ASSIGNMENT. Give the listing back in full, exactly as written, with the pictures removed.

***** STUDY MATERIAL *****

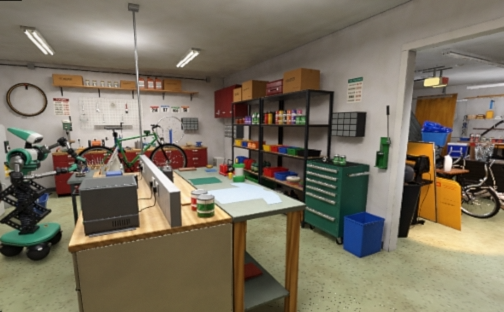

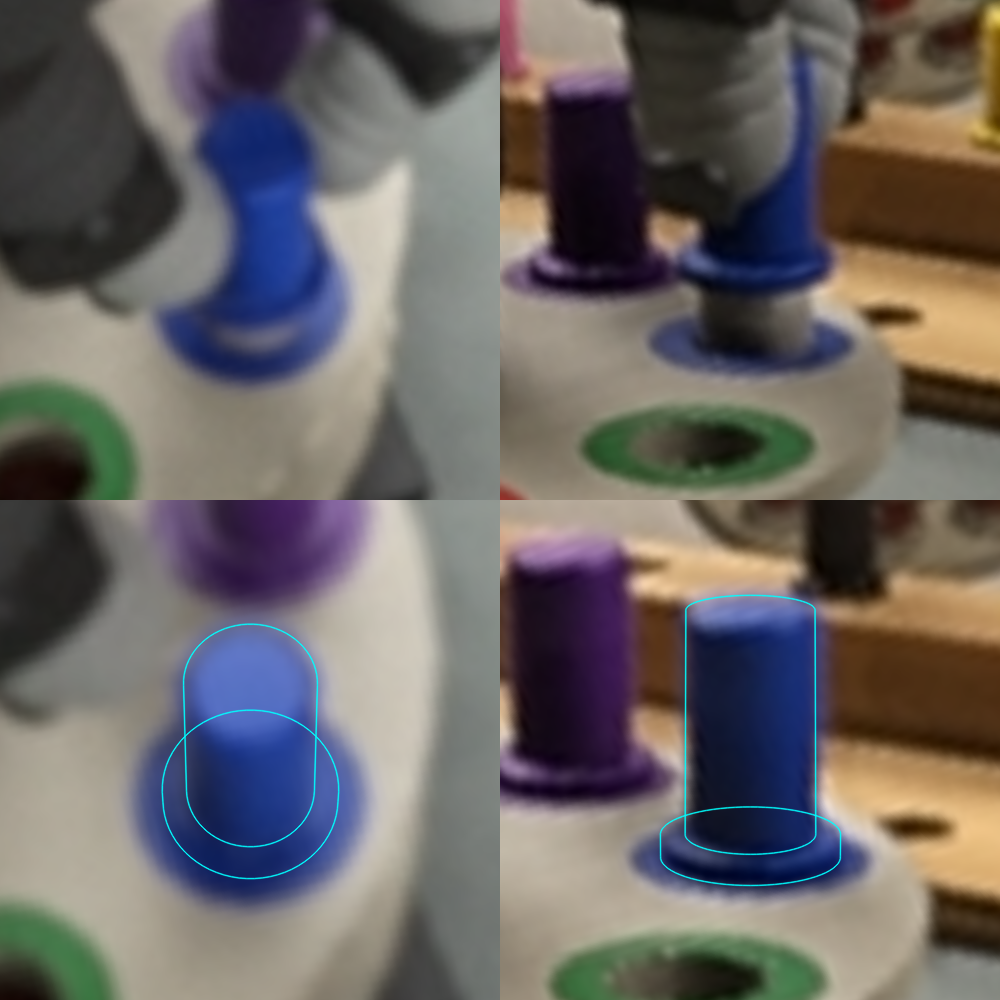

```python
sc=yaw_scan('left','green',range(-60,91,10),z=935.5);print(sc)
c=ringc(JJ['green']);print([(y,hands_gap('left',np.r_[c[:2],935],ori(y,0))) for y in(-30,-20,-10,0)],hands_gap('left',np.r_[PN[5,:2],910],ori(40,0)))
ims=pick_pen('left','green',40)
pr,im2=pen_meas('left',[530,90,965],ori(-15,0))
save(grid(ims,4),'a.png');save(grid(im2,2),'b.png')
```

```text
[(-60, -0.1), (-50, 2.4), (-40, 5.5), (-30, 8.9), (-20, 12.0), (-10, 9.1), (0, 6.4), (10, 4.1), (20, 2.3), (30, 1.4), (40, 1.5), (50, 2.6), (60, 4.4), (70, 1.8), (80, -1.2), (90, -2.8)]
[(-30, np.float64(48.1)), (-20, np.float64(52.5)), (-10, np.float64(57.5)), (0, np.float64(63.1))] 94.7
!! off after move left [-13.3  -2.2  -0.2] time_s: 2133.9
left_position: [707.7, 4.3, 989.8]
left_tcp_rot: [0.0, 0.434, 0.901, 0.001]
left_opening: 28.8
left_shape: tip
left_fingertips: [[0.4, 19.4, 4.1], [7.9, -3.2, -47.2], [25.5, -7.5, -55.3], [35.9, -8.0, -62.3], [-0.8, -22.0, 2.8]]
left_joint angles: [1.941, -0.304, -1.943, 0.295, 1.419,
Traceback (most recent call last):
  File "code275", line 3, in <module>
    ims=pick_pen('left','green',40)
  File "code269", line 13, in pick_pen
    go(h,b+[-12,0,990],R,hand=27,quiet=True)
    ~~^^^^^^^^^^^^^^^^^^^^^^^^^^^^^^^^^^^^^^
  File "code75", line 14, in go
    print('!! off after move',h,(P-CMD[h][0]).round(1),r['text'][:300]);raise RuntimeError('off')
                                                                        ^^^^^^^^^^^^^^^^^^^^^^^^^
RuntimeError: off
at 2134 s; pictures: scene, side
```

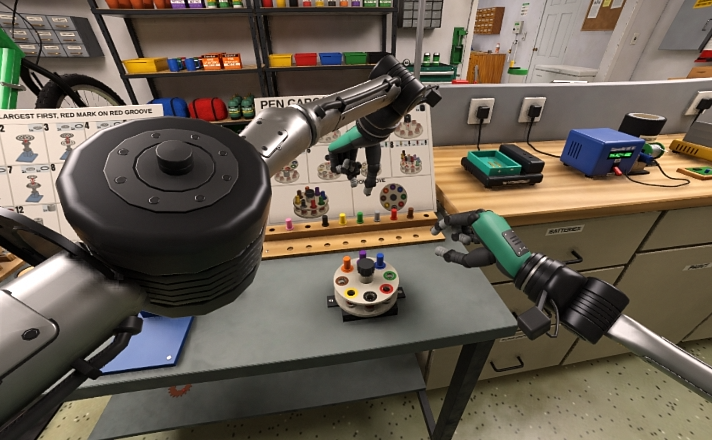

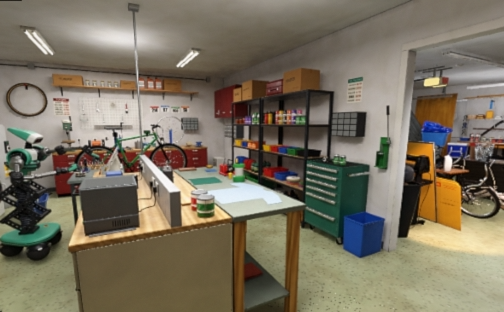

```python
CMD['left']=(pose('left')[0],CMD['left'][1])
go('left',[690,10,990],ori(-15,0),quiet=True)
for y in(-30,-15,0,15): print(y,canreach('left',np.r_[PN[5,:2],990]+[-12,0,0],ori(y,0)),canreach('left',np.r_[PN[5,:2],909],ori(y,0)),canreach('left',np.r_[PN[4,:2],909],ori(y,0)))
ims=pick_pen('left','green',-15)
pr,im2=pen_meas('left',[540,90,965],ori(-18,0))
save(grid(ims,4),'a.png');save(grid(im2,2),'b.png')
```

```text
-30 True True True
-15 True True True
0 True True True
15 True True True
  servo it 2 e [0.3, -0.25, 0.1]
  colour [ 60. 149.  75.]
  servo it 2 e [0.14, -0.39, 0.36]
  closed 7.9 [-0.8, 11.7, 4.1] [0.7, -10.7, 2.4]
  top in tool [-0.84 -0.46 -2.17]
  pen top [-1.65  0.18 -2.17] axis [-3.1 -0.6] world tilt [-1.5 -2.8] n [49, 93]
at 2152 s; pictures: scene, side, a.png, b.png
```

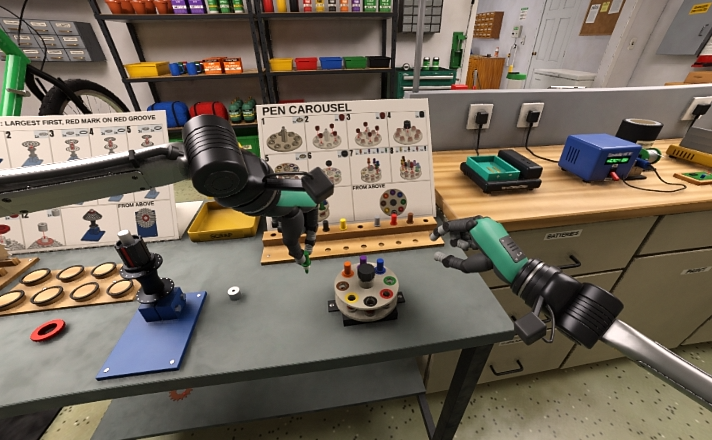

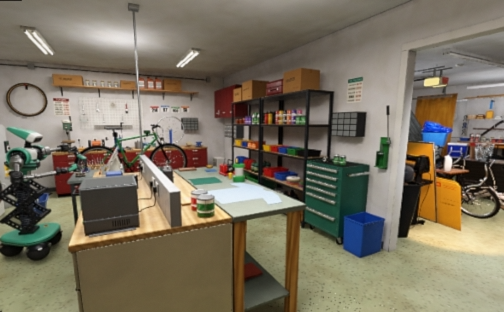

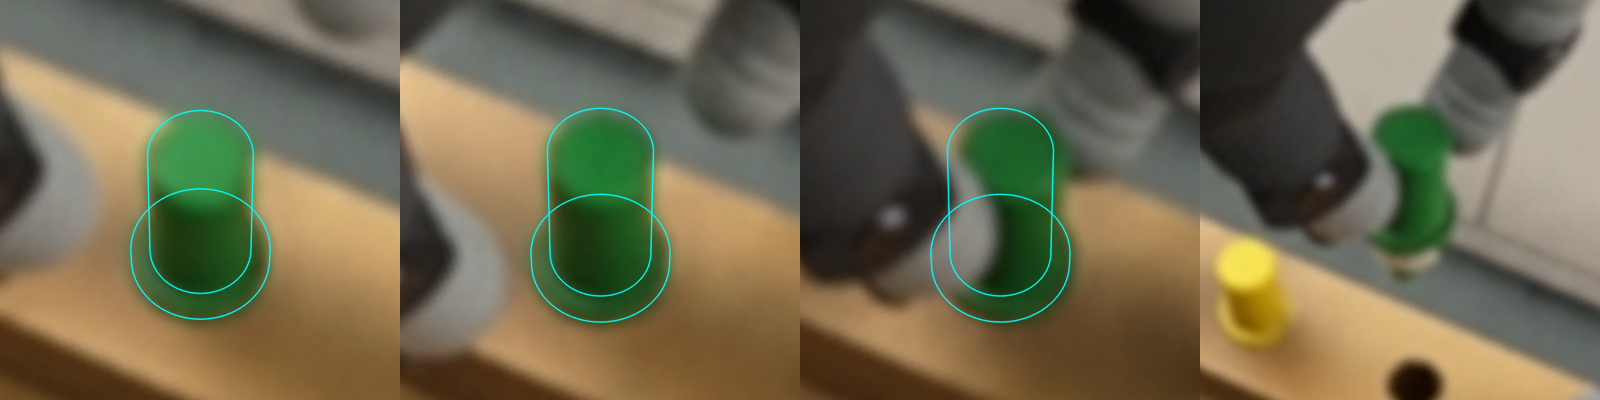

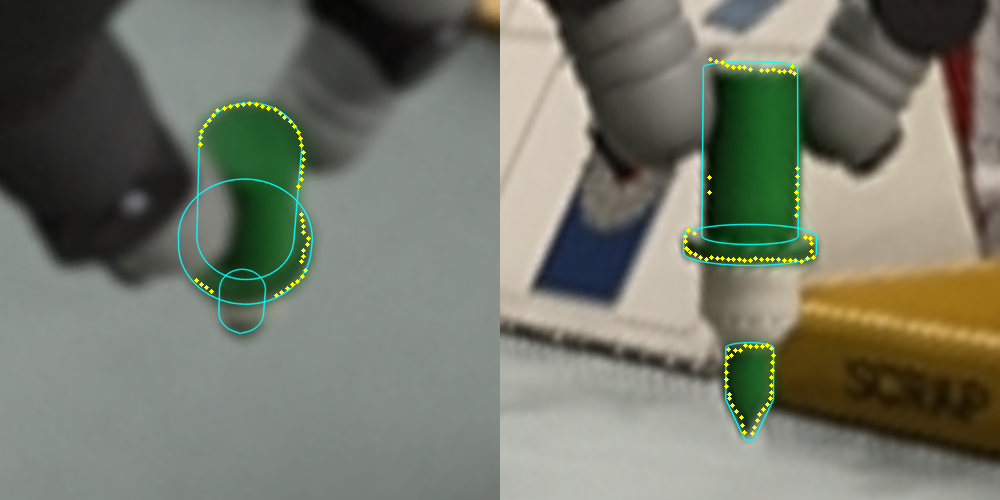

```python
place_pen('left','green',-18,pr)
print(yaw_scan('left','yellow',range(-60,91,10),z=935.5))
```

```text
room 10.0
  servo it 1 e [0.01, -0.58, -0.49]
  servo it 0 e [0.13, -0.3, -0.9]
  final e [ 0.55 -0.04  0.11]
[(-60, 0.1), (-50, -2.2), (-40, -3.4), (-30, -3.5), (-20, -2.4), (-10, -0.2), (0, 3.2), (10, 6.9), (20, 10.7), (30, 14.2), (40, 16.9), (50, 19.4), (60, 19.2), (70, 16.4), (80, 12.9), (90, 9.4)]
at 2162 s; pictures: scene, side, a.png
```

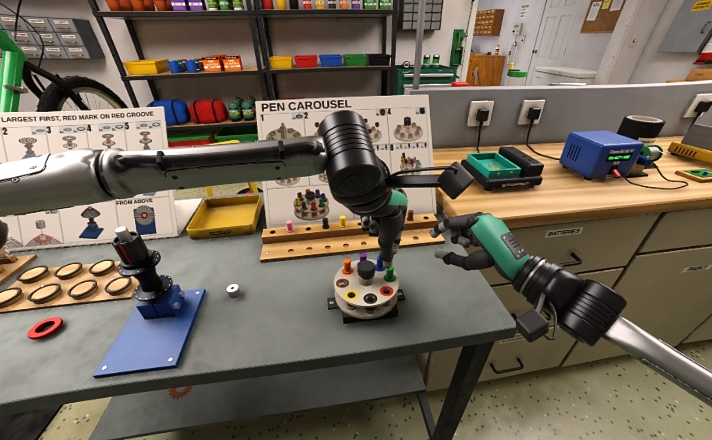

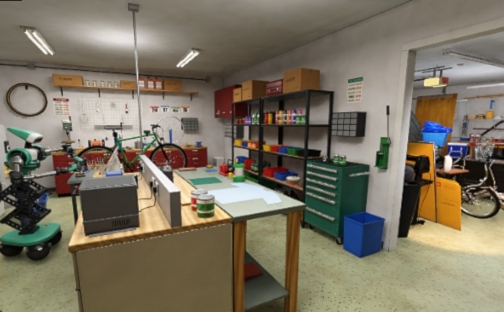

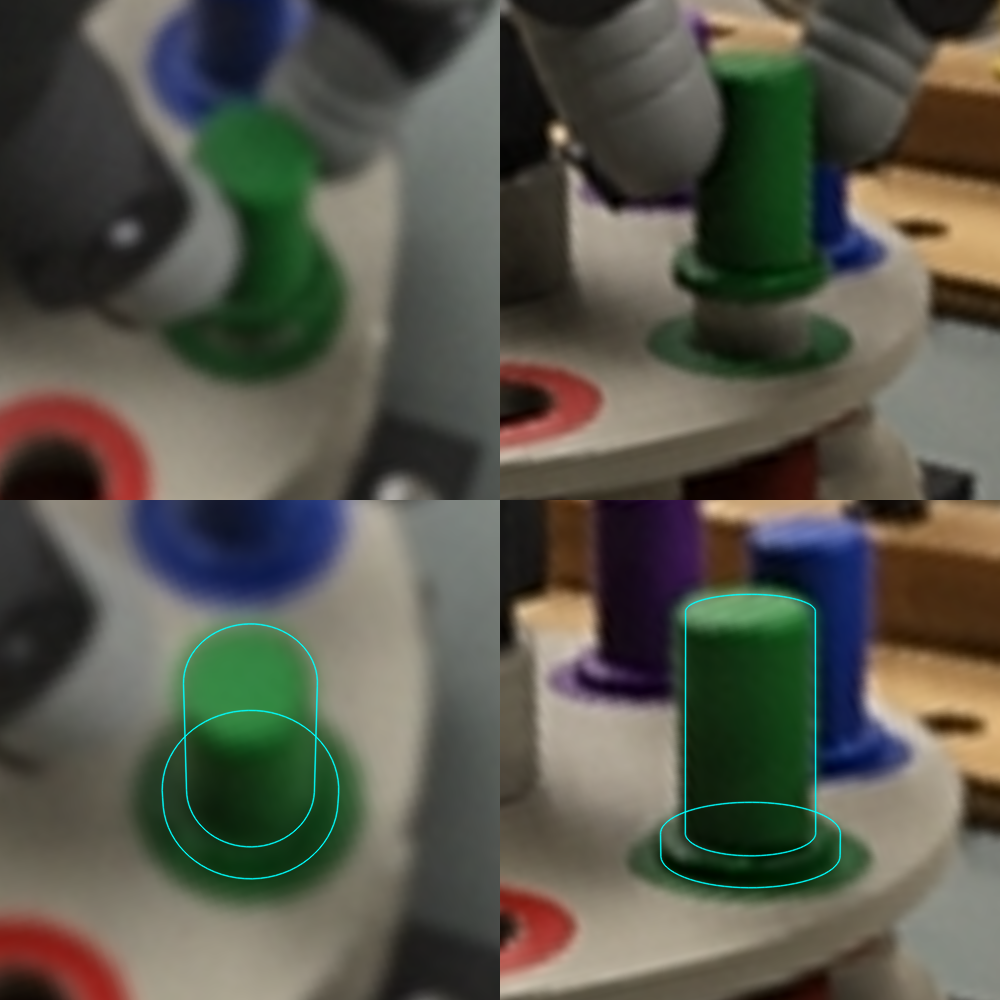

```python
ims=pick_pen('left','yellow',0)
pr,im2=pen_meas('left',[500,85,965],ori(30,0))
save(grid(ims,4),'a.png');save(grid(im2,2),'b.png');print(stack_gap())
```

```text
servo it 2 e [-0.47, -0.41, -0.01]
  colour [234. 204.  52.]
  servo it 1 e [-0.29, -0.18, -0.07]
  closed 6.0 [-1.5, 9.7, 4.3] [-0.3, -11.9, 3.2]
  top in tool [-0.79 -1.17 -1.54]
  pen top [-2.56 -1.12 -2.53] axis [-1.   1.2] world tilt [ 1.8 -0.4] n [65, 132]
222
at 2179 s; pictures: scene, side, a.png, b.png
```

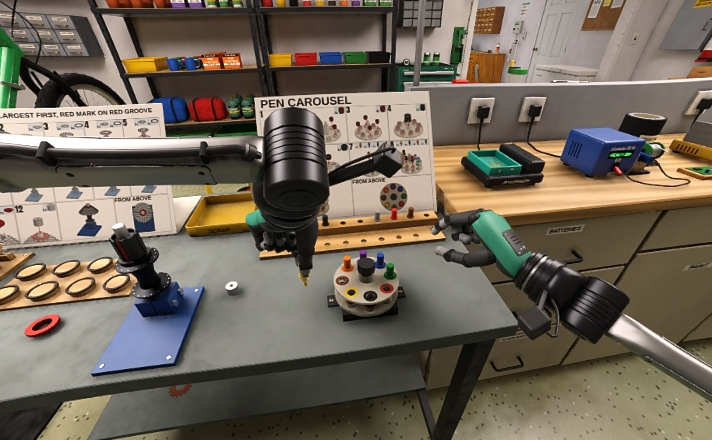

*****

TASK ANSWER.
```python
sc=yaw_scan('left','green',range(-60,91,10),z=935.5);print(sc)
c=ringc(JJ['green']);print([(y,hands_gap('left',np.r_[c[:2],935],ori(y,0))) for y in(-30,-20,-10,0)],hands_gap('left',np.r_[PN[5,:2],910],ori(40,0)))
ims=pick_pen('left','green',40)
pr,im2=pen_meas('left',[530,90,965],ori(-15,0))
save(grid(ims,4),'a.png');save(grid(im2,2),'b.png')
```

```text
[(-60, -0.1), (-50, 2.4), (-40, 5.5), (-30, 8.9), (-20, 12.0), (-10, 9.1), (0, 6.4), (10, 4.1), (20, 2.3), (30, 1.4), (40, 1.5), (50, 2.6), (60, 4.4), (70, 1.8), (80, -1.2), (90, -2.8)]
[(-30, np.float64(48.1)), (-20, np.float64(52.5)), (-10, np.float64(57.5)), (0, np.float64(63.1))] 94.7
!! off after move left [-13.3  -2.2  -0.2] time_s: 2133.9
left_position: [707.7, 4.3, 989.8]
left_tcp_rot: [0.0, 0.434, 0.901, 0.001]
left_opening: 28.8
left_shape: tip
left_fingertips: [[0.4, 19.4, 4.1], [7.9, -3.2, -47.2], [25.5, -7.5, -55.3], [35.9, -8.0, -62.3], [-0.8, -22.0, 2.8]]
left_joint angles: [1.941, -0.304, -1.943, 0.295, 1.419,
Traceback (most recent call last):
  File "code275", line 3, in <module>
    ims=pick_pen('left','green',40)
  File "code269", line 13, in pick_pen
    go(h,b+[-12,0,990],R,hand=27,quiet=True)
    ~~^^^^^^^^^^^^^^^^^^^^^^^^^^^^^^^^^^^^^^
  File "code75", line 14, in go
    print('!! off after move',h,(P-CMD[h][0]).round(1),r['text'][:300]);raise RuntimeError('off')
                                                                        ^^^^^^^^^^^^^^^^^^^^^^^^^
RuntimeError: off
at 2134 s; pictures: scene, side
```



```python
CMD['left']=(pose('left')[0],CMD['left'][1])
go('left',[690,10,990],ori(-15,0),quiet=True)
for y in(-30,-15,0,15): print(y,canreach('left',np.r_[PN[5,:2],990]+[-12,0,0],ori(y,0)),canreach('left',np.r_[PN[5,:2],909],ori(y,0)),canreach('left',np.r_[PN[4,:2],909],ori(y,0)))
ims=pick_pen('left','green',-15)
pr,im2=pen_meas('left',[540,90,965],ori(-18,0))
save(grid(ims,4),'a.png');save(grid(im2,2),'b.png')
```

```text
-30 True True True
-15 True True True
0 True True True
15 True True True
  servo it 2 e [0.3, -0.25, 0.1]
  colour [ 60. 149.  75.]
  servo it 2 e [0.14, -0.39, 0.36]
  closed 7.9 [-0.8, 11.7, 4.1] [0.7, -10.7, 2.4]
  top in tool [-0.84 -0.46 -2.17]
  pen top [-1.65  0.18 -2.17] axis [-3.1 -0.6] world tilt [-1.5 -2.8] n [49, 93]
at 2152 s; pictures: scene, side, a.png, b.png
```





```python
place_pen('left','green',-18,pr)
print(yaw_scan('left','yellow',range(-60,91,10),z=935.5))
```

```text
room 10.0
  servo it 1 e [0.01, -0.58, -0.49]
  servo it 0 e [0.13, -0.3, -0.9]
  final e [ 0.55 -0.04  0.11]
[(-60, 0.1), (-50, -2.2), (-40, -3.4), (-30, -3.5), (-20, -2.4), (-10, -0.2), (0, 3.2), (10, 6.9), (20, 10.7), (30, 14.2), (40, 16.9), (50, 19.4), (60, 19.2), (70, 16.4), (80, 12.9), (90, 9.4)]
at 2162 s; pictures: scene, side, a.png
```




```python
ims=pick_pen('left','yellow',0)
pr,im2=pen_meas('left',[500,85,965],ori(30,0))
save(grid(ims,4),'a.png');save(grid(im2,2),'b.png');print(stack_gap())
```

```text
servo it 2 e [-0.47, -0.41, -0.01]
  colour [234. 204.  52.]
  servo it 1 e [-0.29, -0.18, -0.07]
  closed 6.0 [-1.5, 9.7, 4.3] [-0.3, -11.9, 3.2]
  top in tool [-0.79 -1.17 -1.54]
  pen top [-2.56 -1.12 -2.53] axis [-1.   1.2] world tilt [ 1.8 -0.4] n [65, 132]
222
at 2179 s; pictures: scene, side, a.png, b.png
```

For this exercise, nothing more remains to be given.